Teaching your dog to accept handling of different areas:

Collar: Find a quiet place to practice and get your clicker, treats and dog.

  1. Touch your dog's collar under his chin and immediately release him while you click and treat (C/T). Repeat 10 times or until your dog is happy about this exercise.
  2. Hold onto his collar under his chin for 2 seconds. Repeat until he is happy with this exercise and then up the time gradually to 10 seconds.
  3. Hold his collar under his chin and tug on it a bit. C/T if he accepts this without resisting. If he wiggles, gently stay "stuck" to him until he calms and then release and C/T. Repeat this until he's comfortable and then try it from the top-side of his collar. Increase the intensity and duration slowly as you practice.

Paws: Many dogs are very sensitive about their paws. It is important to proceed slowly with this exercise so that the dog is enjoying it and to continue handling his paws throughout his lifetime. Do not trim your dogs nails unless you are absolutely sure you know what you are doing as it is easy to make a mistake and cause pain. In all of these exercises, if he does not try to pull away, C/T, if he wiggles, "stick" to him and C/T and release when he stops resisting. Each step in this exercise should take several days to complete with dozens of repetitions. Complete each step before proceeding the the next one. Practice with all 4 paws.

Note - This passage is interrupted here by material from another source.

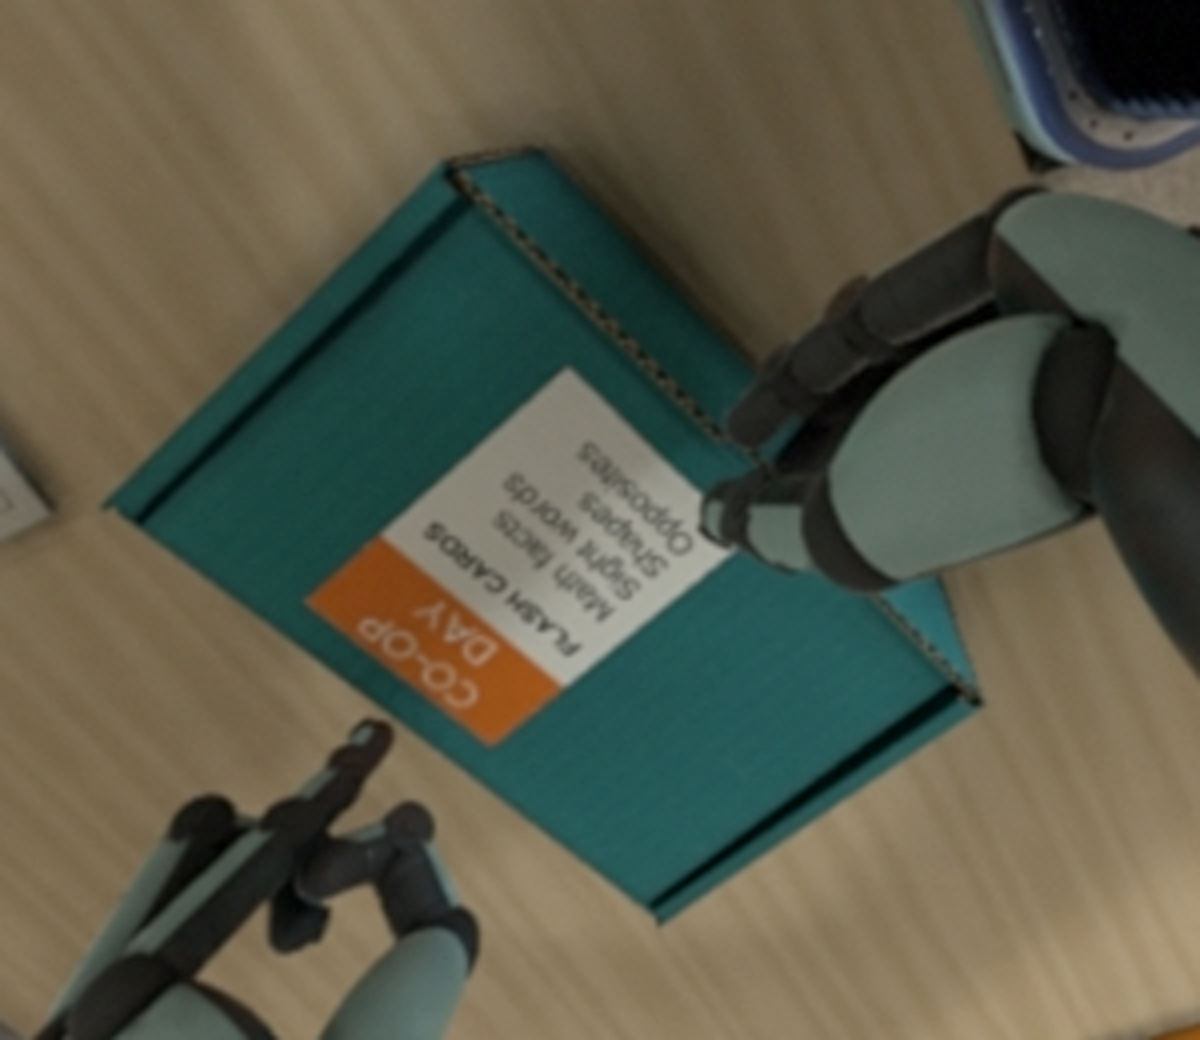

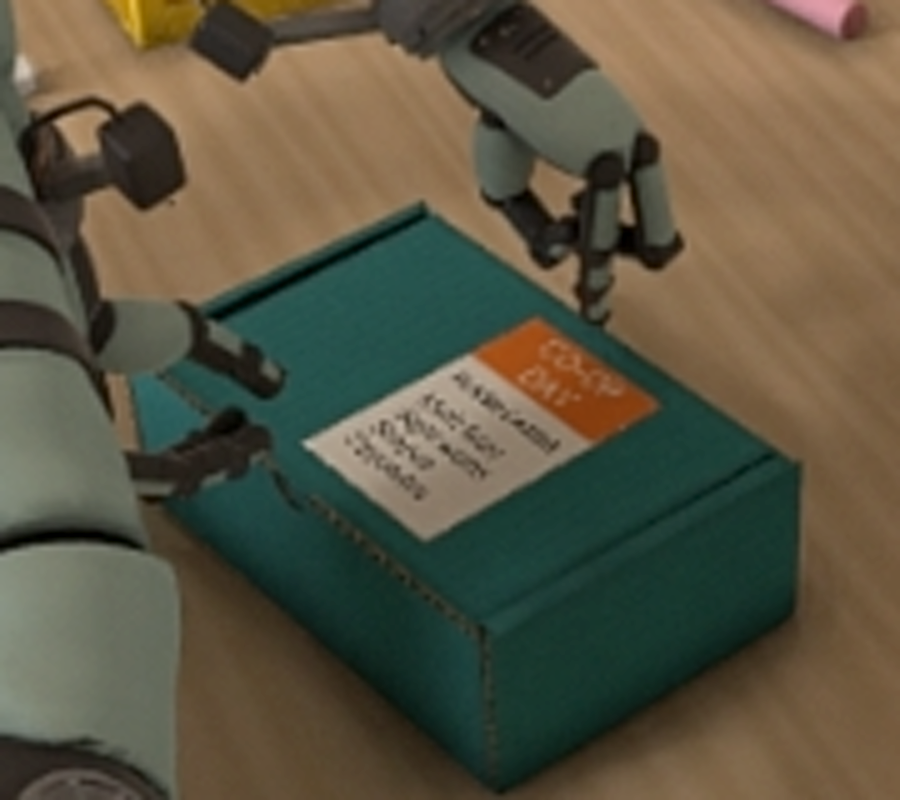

  1. Pick up his paw and immediately C/T. Repeat 5 times and then progress to holding his paw for 1 second.
  2. Hold the paw for 10 seconds with no resistance from your dog.
  3. Hold the paw and move it around.
  4. Massage the paw.
  5. Pretend to trim the nails.

Ears:

  1. Reach around the side of your dog's head and touch his ear. C/T. Repeat 10 times.
  2. Once your dog is comfortable with this, practice holding the ear for 1 second. If he wiggles, stay "stuck" to the ear, but move with him. If he stays still, C/T and release. Continue to practice this way until you can hold each ear for 10 seconds.
  3. Practice manipulating the ear and pretending to clean it. Remember to go slowly enough so that your dog enjoys this practice. It should take several days of practice before your dog will remain still for the "cleaning". If your dog is already sensitive about his ears, it may take longer.

Mouth:

  1. Gently touch your dog's mouth and C/T. Repeat 10 times.
  2. Touch the side of his mouth and pull up a lip to expose a tooth. C/T and release only when he is not resisting.
  3. Proceed slowly through the following steps: lifting the lip to expose more and more teeth, on both sides of the mouth and then opening the mouth.
  4. Touch a tooth with a toothbrush and then work up to brushing his teeth for 1-10 seconds.

Tail: This is considered a "private" area and many dogs are sensitive about having their tails handled.

  1. Begin by briefly touching your dogs tail. Repeat 10 times with clicks and treats. Once he's comfortable, proceed to being able to hold his tail for up to 10 seconds.
  2. Progress slowly through the following steps: pulling the tail up, brushing, pulling gently on it.

Touching by children: Prepare your dog with the strange sorts of touches that children may give him (always supervise and keep everyone safe when dogs and kids are together!) Practice by C/Ting him for accepting odd touches from you such as ear tugs, tail tugs, head pats and hugs. As with all exercises proceed slowly.

Lifting: In an emergency you may have to lift up even a large dog. Practice doing this by first putting your arms around him using clicks and treats for the briefest of touches and then proceed to being able to lift him off of the ground while he remains calm. For dogs that require professional grooming, practice picking him up and putting him on a table and practicing other handling exercises

Brushing: Get your dog's brush and lightly touch him with it and C/T. Repeat until he is comfortable with a normal level of brushing and remains still.